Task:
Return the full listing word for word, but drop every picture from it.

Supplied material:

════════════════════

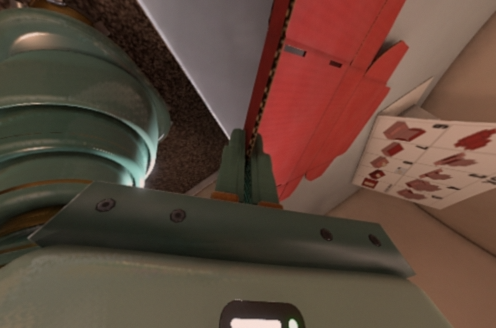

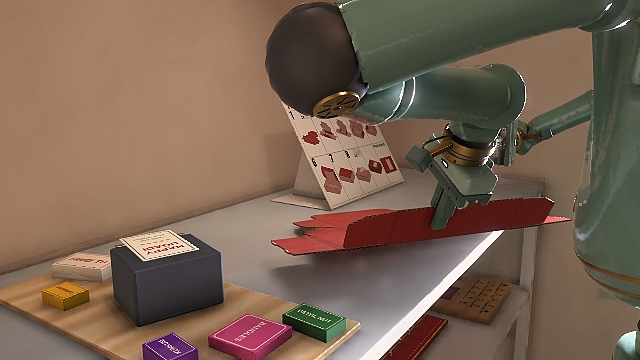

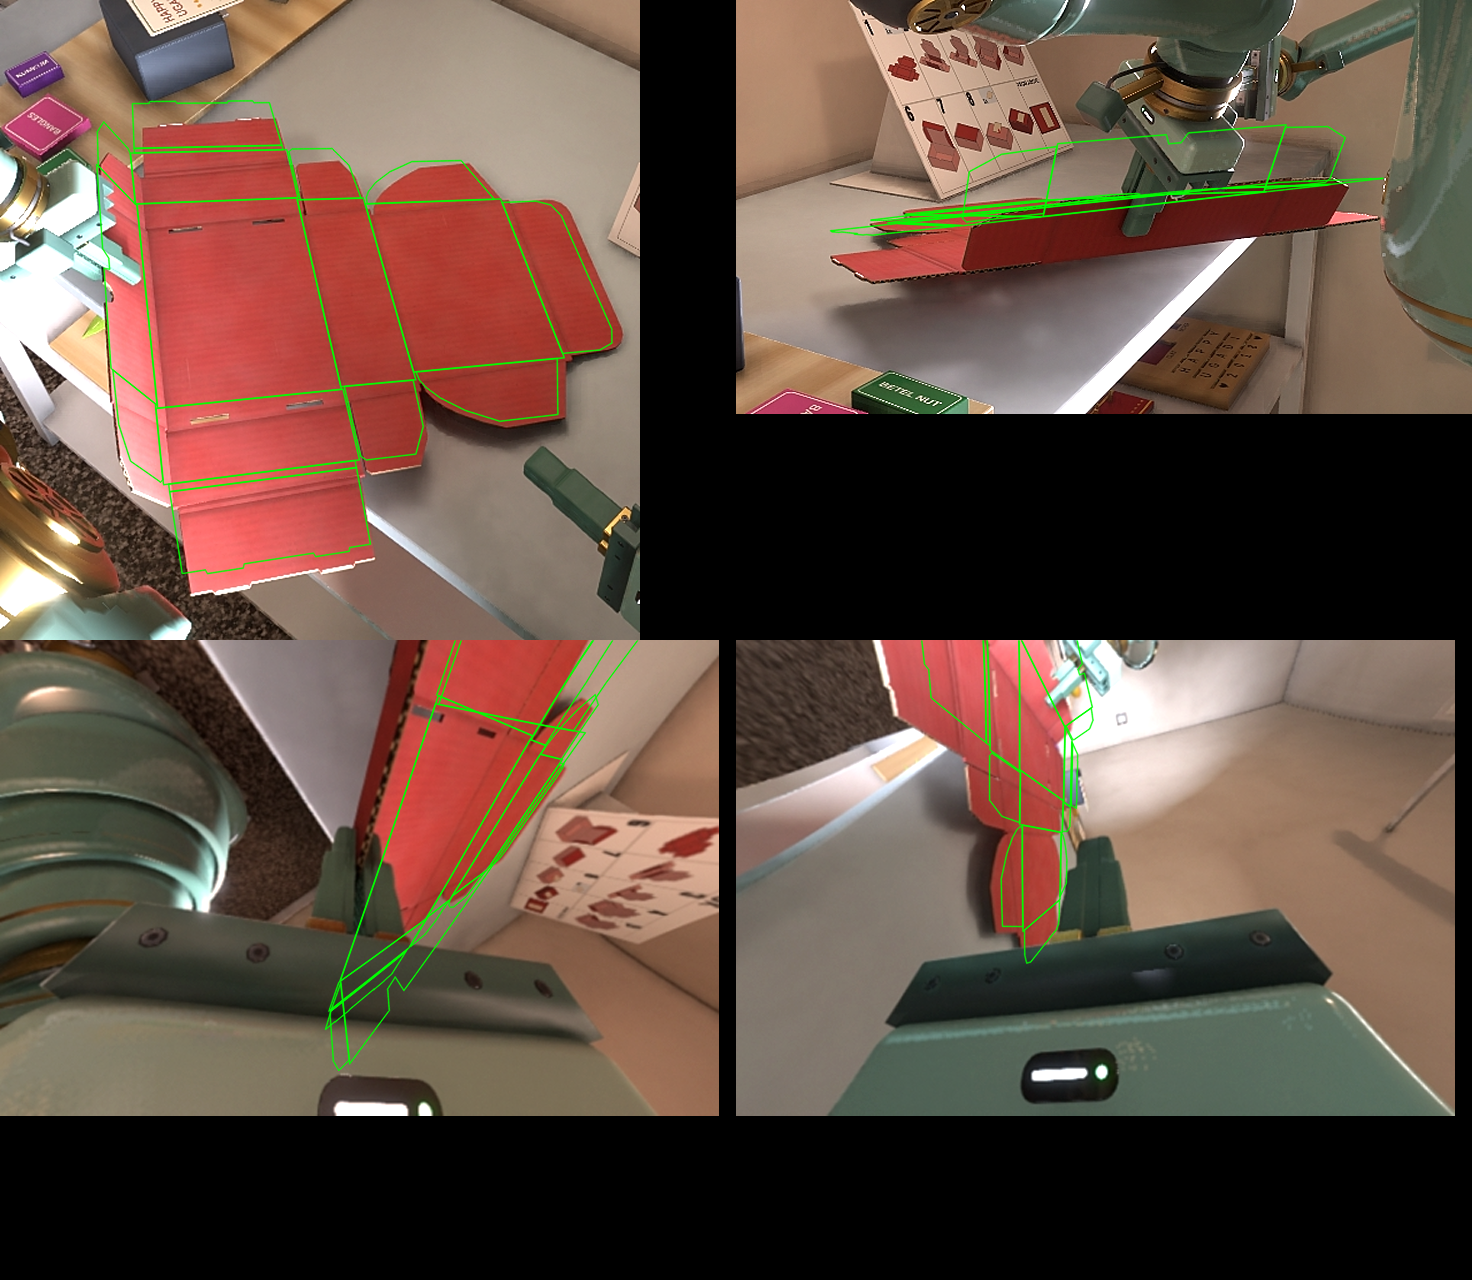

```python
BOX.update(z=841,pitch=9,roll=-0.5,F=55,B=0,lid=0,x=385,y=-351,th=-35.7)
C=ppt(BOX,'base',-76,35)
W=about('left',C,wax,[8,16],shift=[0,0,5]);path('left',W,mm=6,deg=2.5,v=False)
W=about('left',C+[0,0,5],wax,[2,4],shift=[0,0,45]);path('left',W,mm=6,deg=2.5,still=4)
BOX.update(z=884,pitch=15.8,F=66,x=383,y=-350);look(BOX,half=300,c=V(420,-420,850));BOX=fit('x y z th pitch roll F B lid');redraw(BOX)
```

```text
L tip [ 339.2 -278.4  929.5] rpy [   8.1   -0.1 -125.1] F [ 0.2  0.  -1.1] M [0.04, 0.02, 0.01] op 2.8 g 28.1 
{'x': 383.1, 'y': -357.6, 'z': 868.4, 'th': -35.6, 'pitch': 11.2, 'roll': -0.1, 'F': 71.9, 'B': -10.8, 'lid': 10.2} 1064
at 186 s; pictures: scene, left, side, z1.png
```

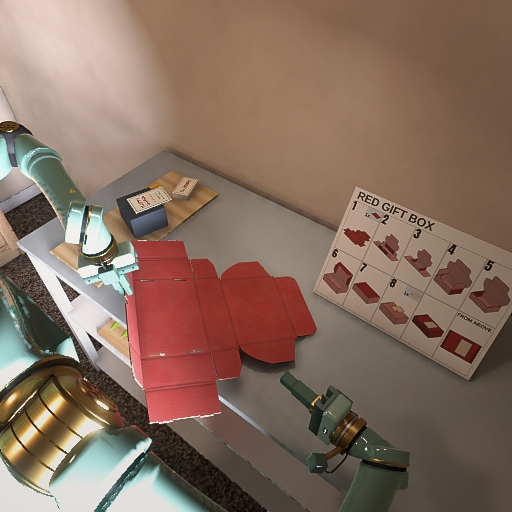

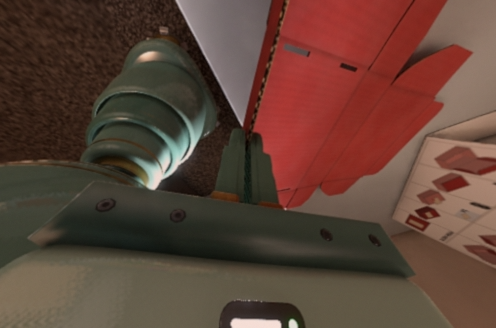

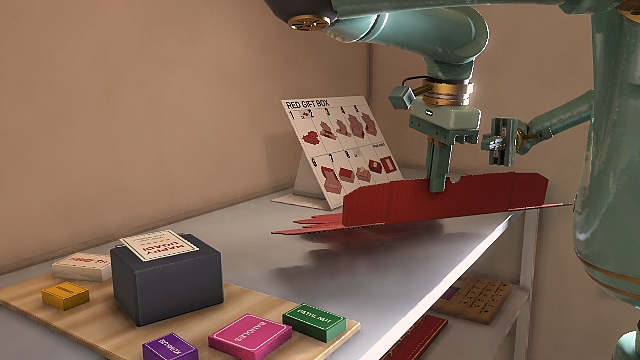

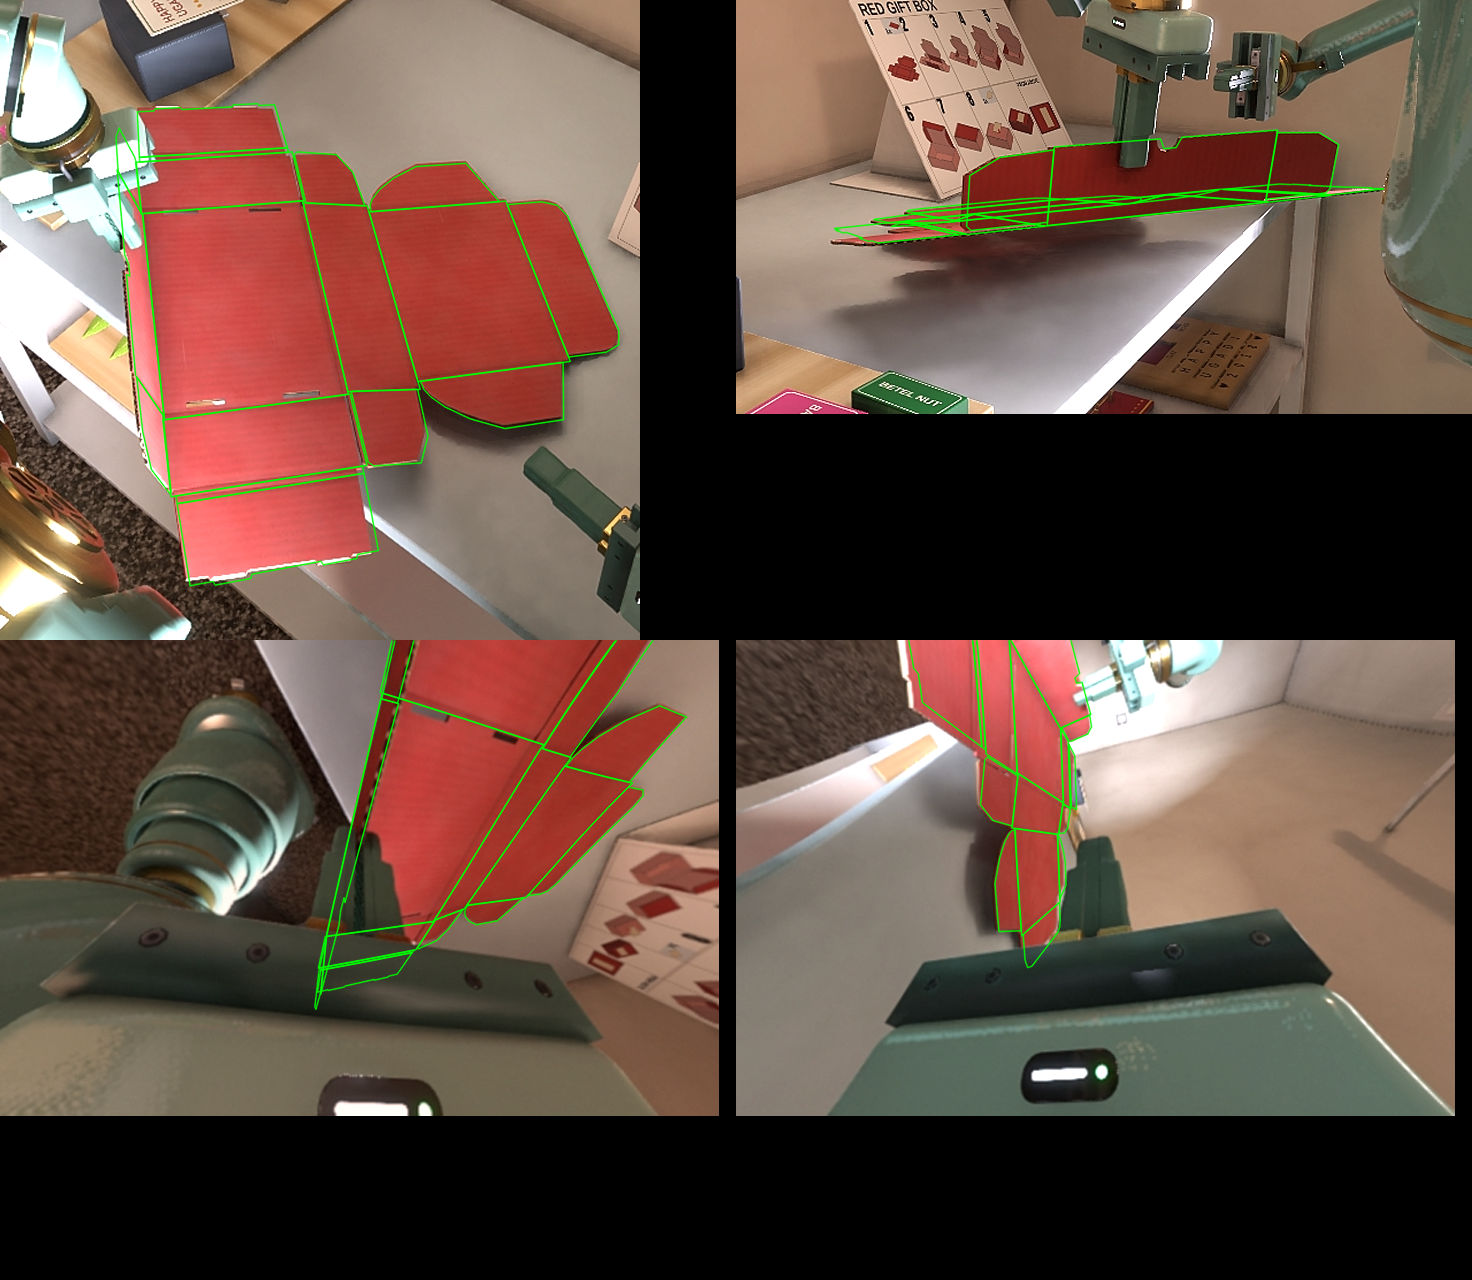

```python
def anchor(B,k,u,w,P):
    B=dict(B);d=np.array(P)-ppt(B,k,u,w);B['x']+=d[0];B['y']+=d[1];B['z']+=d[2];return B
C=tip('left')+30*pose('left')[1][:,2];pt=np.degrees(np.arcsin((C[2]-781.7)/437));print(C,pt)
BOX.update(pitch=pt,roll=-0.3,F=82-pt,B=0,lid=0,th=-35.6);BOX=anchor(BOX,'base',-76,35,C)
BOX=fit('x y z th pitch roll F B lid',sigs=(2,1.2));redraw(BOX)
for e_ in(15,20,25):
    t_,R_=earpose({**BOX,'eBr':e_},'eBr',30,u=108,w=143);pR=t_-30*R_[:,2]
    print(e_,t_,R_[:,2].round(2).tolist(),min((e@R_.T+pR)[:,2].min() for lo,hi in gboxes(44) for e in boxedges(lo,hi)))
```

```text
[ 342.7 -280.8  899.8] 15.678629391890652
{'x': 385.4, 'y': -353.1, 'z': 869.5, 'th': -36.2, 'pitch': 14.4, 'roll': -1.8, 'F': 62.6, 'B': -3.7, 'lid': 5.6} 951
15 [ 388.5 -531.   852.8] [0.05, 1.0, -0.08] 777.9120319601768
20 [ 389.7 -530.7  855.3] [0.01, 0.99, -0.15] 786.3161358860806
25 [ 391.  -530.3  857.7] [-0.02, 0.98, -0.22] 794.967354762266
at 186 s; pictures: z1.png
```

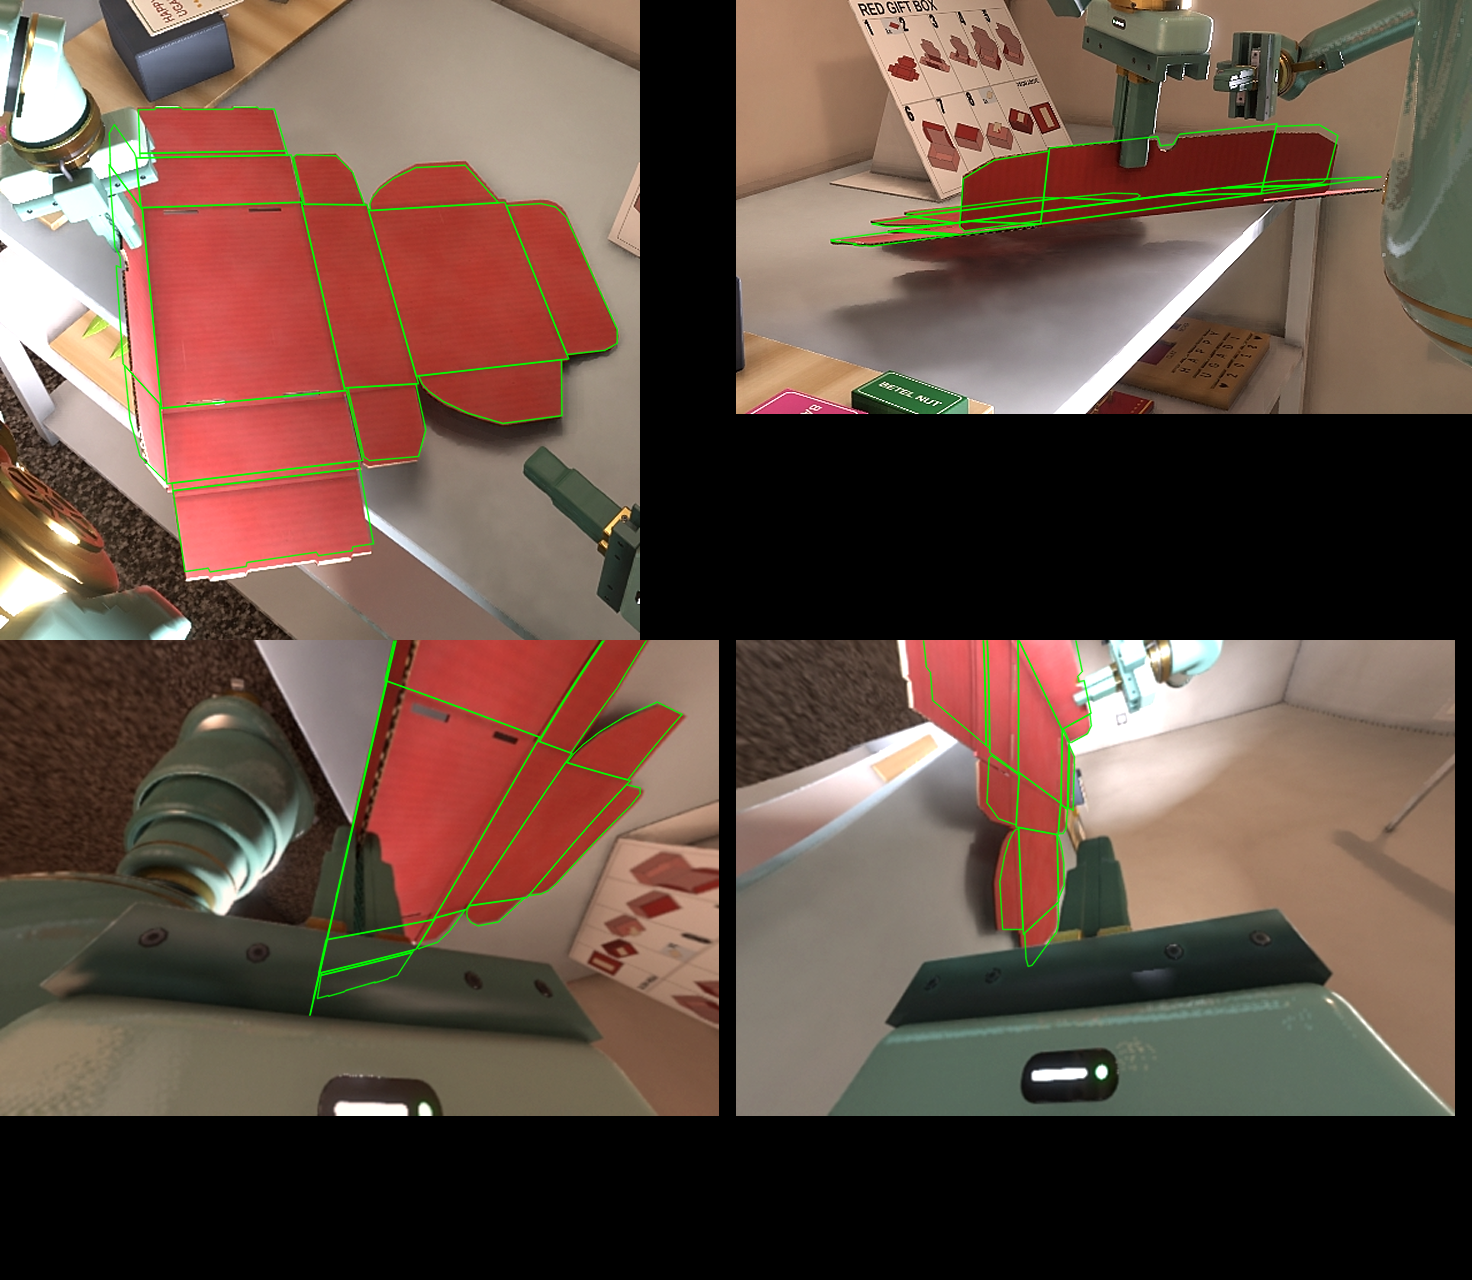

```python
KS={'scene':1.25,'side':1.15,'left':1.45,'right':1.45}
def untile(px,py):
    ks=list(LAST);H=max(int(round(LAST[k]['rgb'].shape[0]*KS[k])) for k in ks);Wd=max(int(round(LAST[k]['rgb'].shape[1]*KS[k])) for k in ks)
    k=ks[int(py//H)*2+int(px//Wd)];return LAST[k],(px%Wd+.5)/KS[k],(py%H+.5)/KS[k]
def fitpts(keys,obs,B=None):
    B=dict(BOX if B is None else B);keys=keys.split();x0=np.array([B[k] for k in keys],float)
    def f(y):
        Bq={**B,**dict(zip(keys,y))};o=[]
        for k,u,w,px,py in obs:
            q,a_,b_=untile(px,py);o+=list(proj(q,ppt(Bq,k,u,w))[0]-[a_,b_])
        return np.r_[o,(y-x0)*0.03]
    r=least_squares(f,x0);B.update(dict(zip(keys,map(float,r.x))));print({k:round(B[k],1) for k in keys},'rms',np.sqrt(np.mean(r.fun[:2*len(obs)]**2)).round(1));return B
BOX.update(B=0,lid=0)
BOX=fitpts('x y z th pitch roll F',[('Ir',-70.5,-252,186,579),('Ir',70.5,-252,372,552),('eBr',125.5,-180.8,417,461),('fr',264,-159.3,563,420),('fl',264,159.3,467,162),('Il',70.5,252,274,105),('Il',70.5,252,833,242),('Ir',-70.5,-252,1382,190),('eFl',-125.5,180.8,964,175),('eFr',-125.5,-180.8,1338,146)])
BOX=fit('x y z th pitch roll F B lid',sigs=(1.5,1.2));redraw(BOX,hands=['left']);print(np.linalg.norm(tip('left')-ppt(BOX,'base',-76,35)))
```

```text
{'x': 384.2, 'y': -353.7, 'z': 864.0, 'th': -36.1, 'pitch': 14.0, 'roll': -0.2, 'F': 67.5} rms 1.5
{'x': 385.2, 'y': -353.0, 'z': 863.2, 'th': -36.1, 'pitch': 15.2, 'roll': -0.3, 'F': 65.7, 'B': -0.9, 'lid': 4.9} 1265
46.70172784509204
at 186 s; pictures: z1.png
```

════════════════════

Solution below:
```python
BOX.update(z=841,pitch=9,roll=-0.5,F=55,B=0,lid=0,x=385,y=-351,th=-35.7)
C=ppt(BOX,'base',-76,35)
W=about('left',C,wax,[8,16],shift=[0,0,5]);path('left',W,mm=6,deg=2.5,v=False)
W=about('left',C+[0,0,5],wax,[2,4],shift=[0,0,45]);path('left',W,mm=6,deg=2.5,still=4)
BOX.update(z=884,pitch=15.8,F=66,x=383,y=-350);look(BOX,half=300,c=V(420,-420,850));BOX=fit('x y z th pitch roll F B lid');redraw(BOX)
```

```text
L tip [ 339.2 -278.4  929.5] rpy [   8.1   -0.1 -125.1] F [ 0.2  0.  -1.1] M [0.04, 0.02, 0.01] op 2.8 g 28.1 
{'x': 383.1, 'y': -357.6, 'z': 868.4, 'th': -35.6, 'pitch': 11.2, 'roll': -0.1, 'F': 71.9, 'B': -10.8, 'lid': 10.2} 1064
at 186 s; pictures: scene, left, side, z1.png
```





```python
def anchor(B,k,u,w,P):
    B=dict(B);d=np.array(P)-ppt(B,k,u,w);B['x']+=d[0];B['y']+=d[1];B['z']+=d[2];return B
C=tip('left')+30*pose('left')[1][:,2];pt=np.degrees(np.arcsin((C[2]-781.7)/437));print(C,pt)
BOX.update(pitch=pt,roll=-0.3,F=82-pt,B=0,lid=0,th=-35.6);BOX=anchor(BOX,'base',-76,35,C)
BOX=fit('x y z th pitch roll F B lid',sigs=(2,1.2));redraw(BOX)
for e_ in(15,20,25):
    t_,R_=earpose({**BOX,'eBr':e_},'eBr',30,u=108,w=143);pR=t_-30*R_[:,2]
    print(e_,t_,R_[:,2].round(2).tolist(),min((e@R_.T+pR)[:,2].min() for lo,hi in gboxes(44) for e in boxedges(lo,hi)))
```

```text
[ 342.7 -280.8  899.8] 15.678629391890652
{'x': 385.4, 'y': -353.1, 'z': 869.5, 'th': -36.2, 'pitch': 14.4, 'roll': -1.8, 'F': 62.6, 'B': -3.7, 'lid': 5.6} 951
15 [ 388.5 -531.   852.8] [0.05, 1.0, -0.08] 777.9120319601768
20 [ 389.7 -530.7  855.3] [0.01, 0.99, -0.15] 786.3161358860806
25 [ 391.  -530.3  857.7] [-0.02, 0.98, -0.22] 794.967354762266
at 186 s; pictures: z1.png
```


```python
KS={'scene':1.25,'side':1.15,'left':1.45,'right':1.45}
def untile(px,py):
    ks=list(LAST);H=max(int(round(LAST[k]['rgb'].shape[0]*KS[k])) for k in ks);Wd=max(int(round(LAST[k]['rgb'].shape[1]*KS[k])) for k in ks)
    k=ks[int(py//H)*2+int(px//Wd)];return LAST[k],(px%Wd+.5)/KS[k],(py%H+.5)/KS[k]
def fitpts(keys,obs,B=None):
    B=dict(BOX if B is None else B);keys=keys.split();x0=np.array([B[k] for k in keys],float)
    def f(y):
        Bq={**B,**dict(zip(keys,y))};o=[]
        for k,u,w,px,py in obs:
            q,a_,b_=untile(px,py);o+=list(proj(q,ppt(Bq,k,u,w))[0]-[a_,b_])
        return np.r_[o,(y-x0)*0.03]
    r=least_squares(f,x0);B.update(dict(zip(keys,map(float,r.x))));print({k:round(B[k],1) for k in keys},'rms',np.sqrt(np.mean(r.fun[:2*len(obs)]**2)).round(1));return B
BOX.update(B=0,lid=0)
BOX=fitpts('x y z th pitch roll F',[('Ir',-70.5,-252,186,579),('Ir',70.5,-252,372,552),('eBr',125.5,-180.8,417,461),('fr',264,-159.3,563,420),('fl',264,159.3,467,162),('Il',70.5,252,274,105),('Il',70.5,252,833,242),('Ir',-70.5,-252,1382,190),('eFl',-125.5,180.8,964,175),('eFr',-125.5,-180.8,1338,146)])
BOX=fit('x y z th pitch roll F B lid',sigs=(1.5,1.2));redraw(BOX,hands=['left']);print(np.linalg.norm(tip('left')-ppt(BOX,'base',-76,35)))
```

```text
{'x': 384.2, 'y': -353.7, 'z': 864.0, 'th': -36.1, 'pitch': 14.0, 'roll': -0.2, 'F': 67.5} rms 1.5
{'x': 385.2, 'y': -353.0, 'z': 863.2, 'th': -36.1, 'pitch': 15.2, 'roll': -0.3, 'F': 65.7, 'B': -0.9, 'lid': 4.9} 1265
46.70172784509204
at 186 s; pictures: z1.png
```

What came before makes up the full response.